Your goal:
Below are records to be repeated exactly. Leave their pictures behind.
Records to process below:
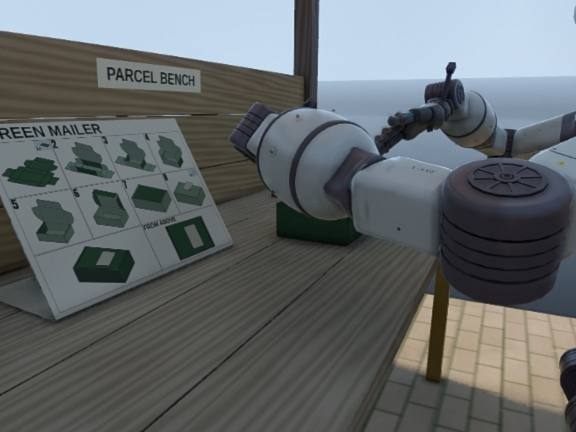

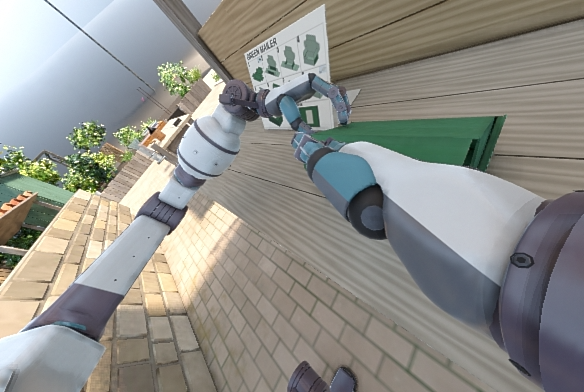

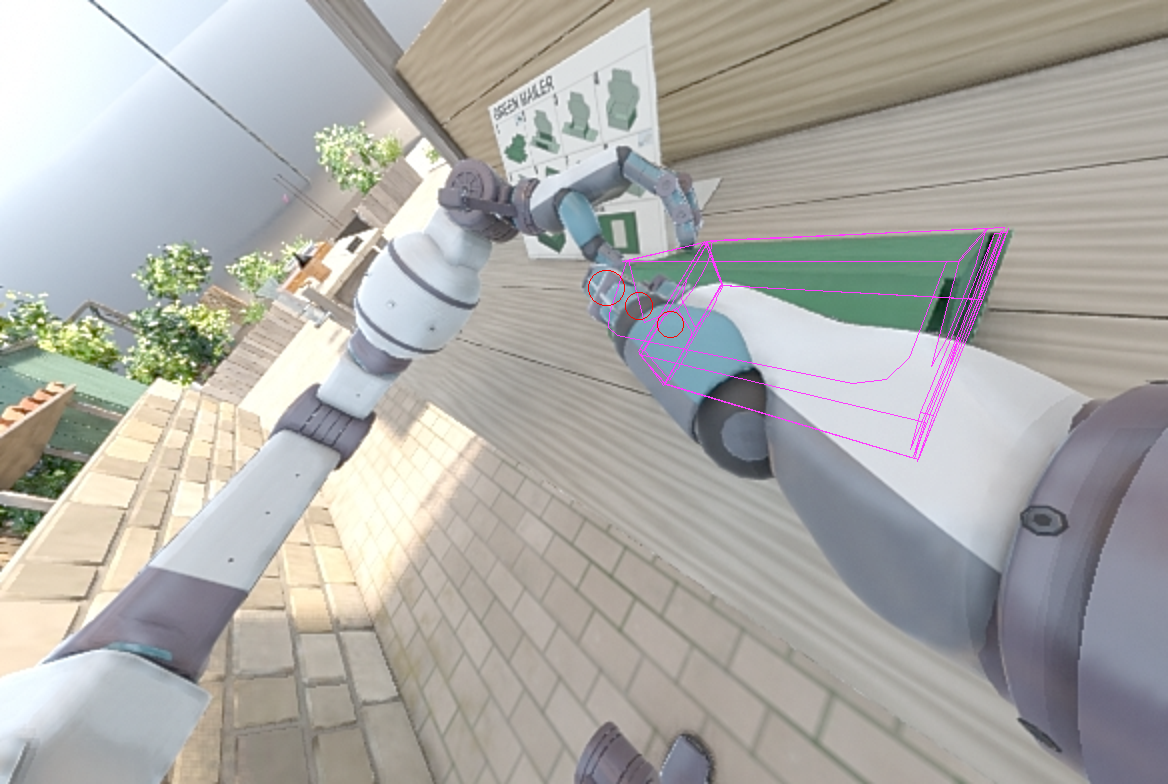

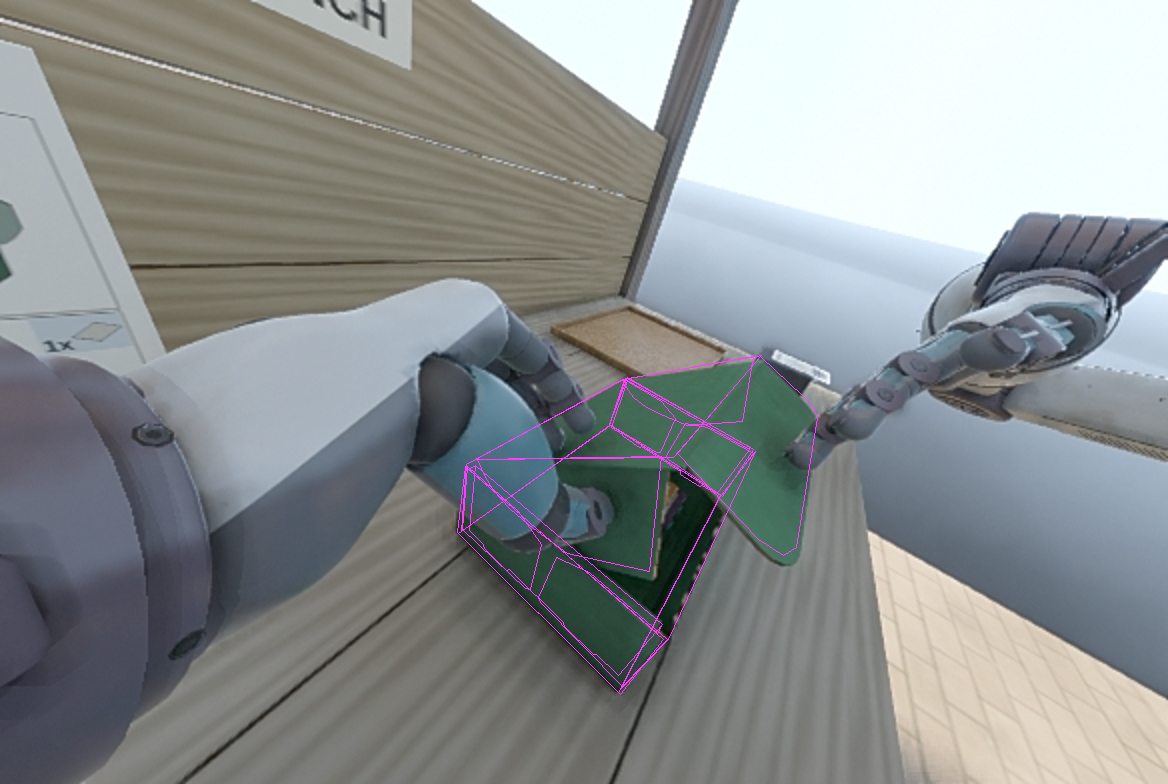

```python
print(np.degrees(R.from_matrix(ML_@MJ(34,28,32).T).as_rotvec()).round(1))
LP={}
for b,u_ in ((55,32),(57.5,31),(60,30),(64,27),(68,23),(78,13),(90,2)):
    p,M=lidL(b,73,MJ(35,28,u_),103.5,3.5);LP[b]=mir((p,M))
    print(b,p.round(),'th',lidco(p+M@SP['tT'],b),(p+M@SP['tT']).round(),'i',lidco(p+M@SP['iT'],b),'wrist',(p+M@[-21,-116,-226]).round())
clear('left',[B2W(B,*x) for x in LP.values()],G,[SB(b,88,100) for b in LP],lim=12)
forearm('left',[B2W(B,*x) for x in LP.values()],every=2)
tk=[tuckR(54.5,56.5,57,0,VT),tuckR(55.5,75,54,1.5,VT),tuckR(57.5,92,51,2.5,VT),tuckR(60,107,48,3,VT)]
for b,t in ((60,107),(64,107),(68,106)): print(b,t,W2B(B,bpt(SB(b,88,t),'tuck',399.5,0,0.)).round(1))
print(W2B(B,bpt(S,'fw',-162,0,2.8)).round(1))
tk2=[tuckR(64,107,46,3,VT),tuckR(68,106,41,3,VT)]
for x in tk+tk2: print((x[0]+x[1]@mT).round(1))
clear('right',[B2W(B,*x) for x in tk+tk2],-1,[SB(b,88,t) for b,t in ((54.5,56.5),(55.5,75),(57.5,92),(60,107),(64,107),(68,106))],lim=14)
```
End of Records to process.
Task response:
```python
print(np.degrees(R.from_matrix(ML_@MJ(34,28,32).T).as_rotvec()).round(1))
LP={}
for b,u_ in ((55,32),(57.5,31),(60,30),(64,27),(68,23),(78,13),(90,2)):
    p,M=lidL(b,73,MJ(35,28,u_),103.5,3.5);LP[b]=mir((p,M))
    print(b,p.round(),'th',lidco(p+M@SP['tT'],b),(p+M@SP['tT']).round(),'i',lidco(p+M@SP['iT'],b),'wrist',(p+M@[-21,-116,-226]).round())
clear('left',[B2W(B,*x) for x in LP.values()],G,[SB(b,88,100) for b in LP],lim=12)
forearm('left',[B2W(B,*x) for x in LP.values()],every=2)
tk=[tuckR(54.5,56.5,57,0,VT),tuckR(55.5,75,54,1.5,VT),tuckR(57.5,92,51,2.5,VT),tuckR(60,107,48,3,VT)]
for b,t in ((60,107),(64,107),(68,106)): print(b,t,W2B(B,bpt(SB(b,88,t),'tuck',399.5,0,0.)).round(1))
print(W2B(B,bpt(S,'fw',-162,0,2.8)).round(1))
tk2=[tuckR(64,107,46,3,VT),tuckR(68,106,41,3,VT)]
for x in tk+tk2: print((x[0]+x[1]@mT).round(1))
clear('right',[B2W(B,*x) for x in tk+tk2],-1,[SB(b,88,t) for b,t in ((54.5,56.5),(55.5,75),(57.5,92),(60,107),(64,107),(68,106))],lim=14)
```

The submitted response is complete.